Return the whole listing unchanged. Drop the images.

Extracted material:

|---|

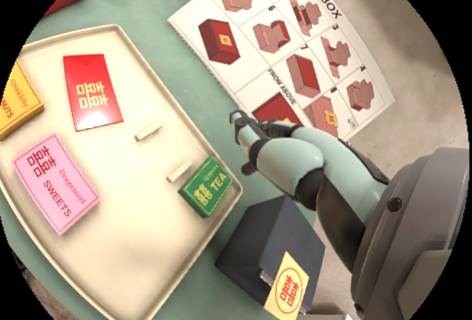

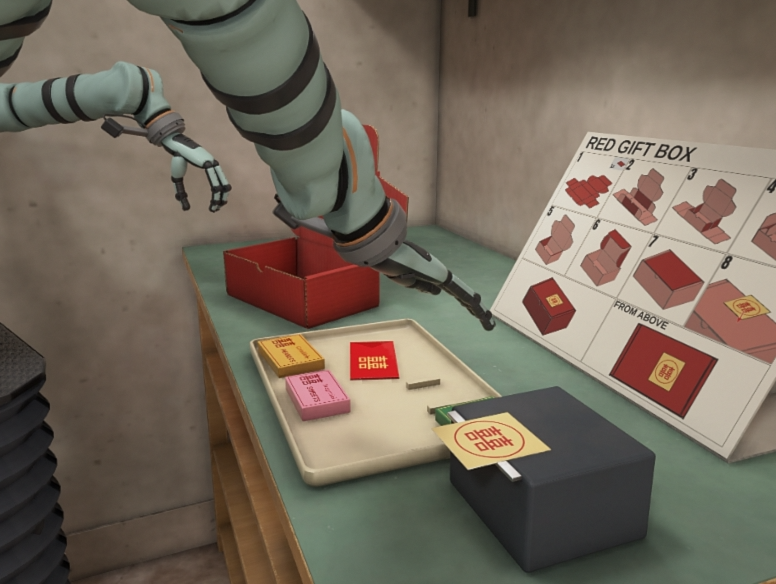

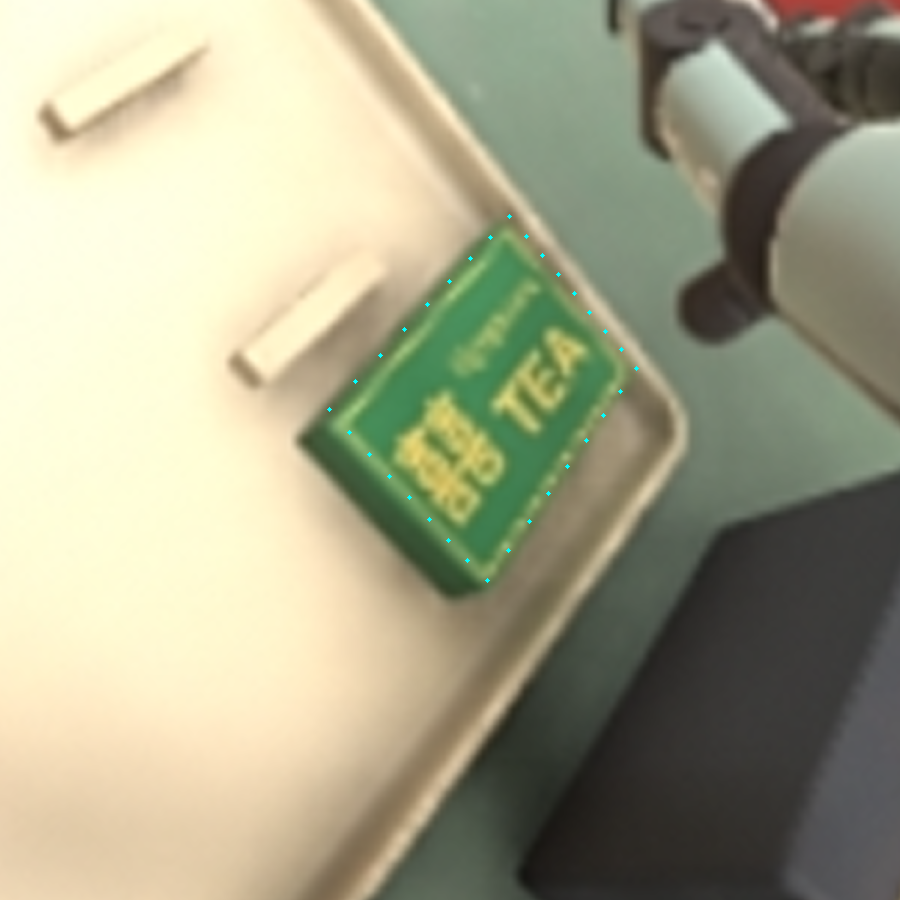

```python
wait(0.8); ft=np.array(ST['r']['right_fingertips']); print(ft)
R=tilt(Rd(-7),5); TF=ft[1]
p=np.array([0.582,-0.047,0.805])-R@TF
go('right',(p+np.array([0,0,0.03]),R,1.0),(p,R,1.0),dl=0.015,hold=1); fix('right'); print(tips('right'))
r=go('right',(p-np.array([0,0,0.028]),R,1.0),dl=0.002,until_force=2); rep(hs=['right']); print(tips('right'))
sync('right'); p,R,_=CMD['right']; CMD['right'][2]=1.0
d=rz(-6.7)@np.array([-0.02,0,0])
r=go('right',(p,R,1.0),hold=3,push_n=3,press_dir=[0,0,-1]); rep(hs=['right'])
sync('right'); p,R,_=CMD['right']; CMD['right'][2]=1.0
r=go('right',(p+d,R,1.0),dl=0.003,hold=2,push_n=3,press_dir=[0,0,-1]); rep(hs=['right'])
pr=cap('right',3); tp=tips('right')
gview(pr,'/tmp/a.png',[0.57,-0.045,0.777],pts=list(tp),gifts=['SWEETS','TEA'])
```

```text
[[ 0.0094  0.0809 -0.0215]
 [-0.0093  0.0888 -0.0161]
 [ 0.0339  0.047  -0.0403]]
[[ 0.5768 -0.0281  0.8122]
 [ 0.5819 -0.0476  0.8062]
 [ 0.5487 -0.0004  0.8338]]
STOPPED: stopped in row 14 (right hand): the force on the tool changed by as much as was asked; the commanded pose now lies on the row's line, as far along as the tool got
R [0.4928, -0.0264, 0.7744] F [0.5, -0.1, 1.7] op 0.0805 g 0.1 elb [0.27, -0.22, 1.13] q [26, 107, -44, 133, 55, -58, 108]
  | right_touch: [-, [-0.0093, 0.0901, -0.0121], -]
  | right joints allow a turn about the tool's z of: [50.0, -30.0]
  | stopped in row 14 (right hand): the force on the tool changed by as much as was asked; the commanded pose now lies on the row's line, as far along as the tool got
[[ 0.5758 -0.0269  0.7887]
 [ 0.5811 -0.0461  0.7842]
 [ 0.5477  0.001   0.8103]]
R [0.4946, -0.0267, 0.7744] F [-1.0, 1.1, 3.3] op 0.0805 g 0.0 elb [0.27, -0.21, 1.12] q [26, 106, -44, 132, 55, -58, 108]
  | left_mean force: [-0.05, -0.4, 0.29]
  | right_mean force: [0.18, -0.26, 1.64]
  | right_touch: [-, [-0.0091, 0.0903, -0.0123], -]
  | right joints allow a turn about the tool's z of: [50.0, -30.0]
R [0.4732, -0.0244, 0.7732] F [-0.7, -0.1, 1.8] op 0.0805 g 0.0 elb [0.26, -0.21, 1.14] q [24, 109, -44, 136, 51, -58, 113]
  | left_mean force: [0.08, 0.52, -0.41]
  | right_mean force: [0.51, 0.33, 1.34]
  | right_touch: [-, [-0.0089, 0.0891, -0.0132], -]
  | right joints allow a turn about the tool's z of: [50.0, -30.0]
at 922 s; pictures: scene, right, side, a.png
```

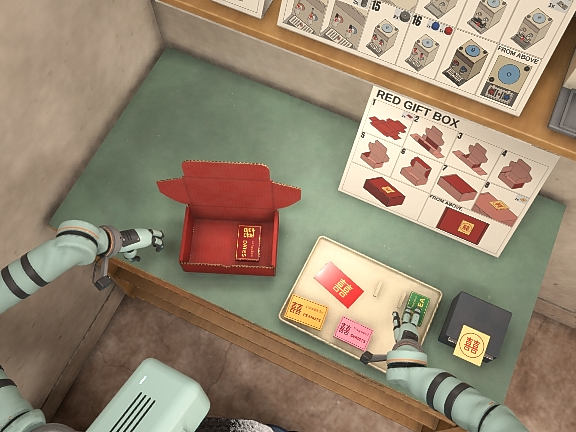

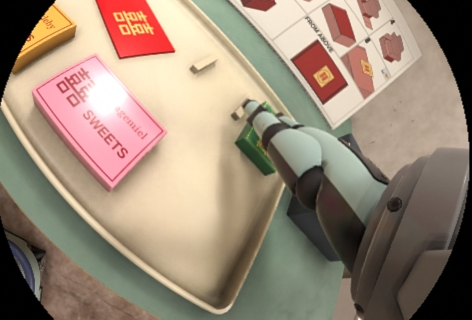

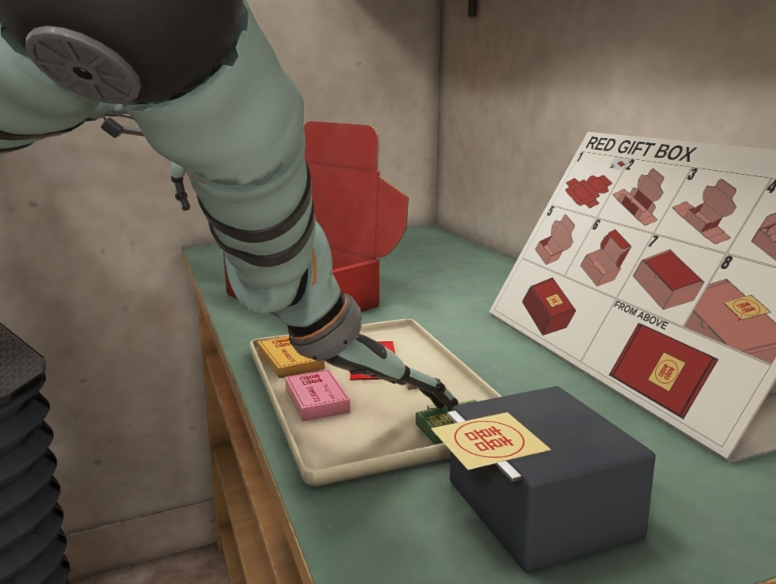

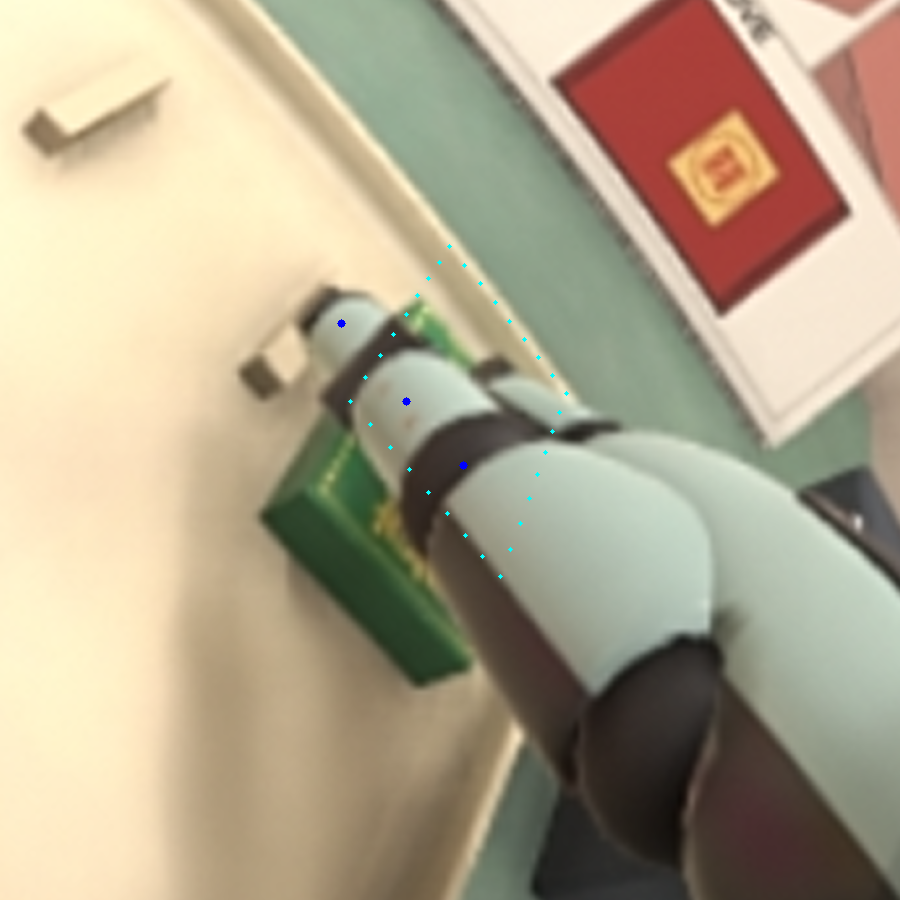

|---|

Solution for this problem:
```python
wait(0.8); ft=np.array(ST['r']['right_fingertips']); print(ft)
R=tilt(Rd(-7),5); TF=ft[1]
p=np.array([0.582,-0.047,0.805])-R@TF
go('right',(p+np.array([0,0,0.03]),R,1.0),(p,R,1.0),dl=0.015,hold=1); fix('right'); print(tips('right'))
r=go('right',(p-np.array([0,0,0.028]),R,1.0),dl=0.002,until_force=2); rep(hs=['right']); print(tips('right'))
sync('right'); p,R,_=CMD['right']; CMD['right'][2]=1.0
d=rz(-6.7)@np.array([-0.02,0,0])
r=go('right',(p,R,1.0),hold=3,push_n=3,press_dir=[0,0,-1]); rep(hs=['right'])
sync('right'); p,R,_=CMD['right']; CMD['right'][2]=1.0
r=go('right',(p+d,R,1.0),dl=0.003,hold=2,push_n=3,press_dir=[0,0,-1]); rep(hs=['right'])
pr=cap('right',3); tp=tips('right')
gview(pr,'/tmp/a.png',[0.57,-0.045,0.777],pts=list(tp),gifts=['SWEETS','TEA'])
```

```text
[[ 0.0094  0.0809 -0.0215]
 [-0.0093  0.0888 -0.0161]
 [ 0.0339  0.047  -0.0403]]
[[ 0.5768 -0.0281  0.8122]
 [ 0.5819 -0.0476  0.8062]
 [ 0.5487 -0.0004  0.8338]]
STOPPED: stopped in row 14 (right hand): the force on the tool changed by as much as was asked; the commanded pose now lies on the row's line, as far along as the tool got
R [0.4928, -0.0264, 0.7744] F [0.5, -0.1, 1.7] op 0.0805 g 0.1 elb [0.27, -0.22, 1.13] q [26, 107, -44, 133, 55, -58, 108]
  | right_touch: [-, [-0.0093, 0.0901, -0.0121], -]
  | right joints allow a turn about the tool's z of: [50.0, -30.0]
  | stopped in row 14 (right hand): the force on the tool changed by as much as was asked; the commanded pose now lies on the row's line, as far along as the tool got
[[ 0.5758 -0.0269  0.7887]
 [ 0.5811 -0.0461  0.7842]
 [ 0.5477  0.001   0.8103]]
R [0.4946, -0.0267, 0.7744] F [-1.0, 1.1, 3.3] op 0.0805 g 0.0 elb [0.27, -0.21, 1.12] q [26, 106, -44, 132, 55, -58, 108]
  | left_mean force: [-0.05, -0.4, 0.29]
  | right_mean force: [0.18, -0.26, 1.64]
  | right_touch: [-, [-0.0091, 0.0903, -0.0123], -]
  | right joints allow a turn about the tool's z of: [50.0, -30.0]
R [0.4732, -0.0244, 0.7732] F [-0.7, -0.1, 1.8] op 0.0805 g 0.0 elb [0.26, -0.21, 1.14] q [24, 109, -44, 136, 51, -58, 113]
  | left_mean force: [0.08, 0.52, -0.41]
  | right_mean force: [0.51, 0.33, 1.34]
  | right_touch: [-, [-0.0089, 0.0891, -0.0132], -]
  | right joints allow a turn about the tool's z of: [50.0, -30.0]
at 922 s; pictures: scene, right, side, a.png
```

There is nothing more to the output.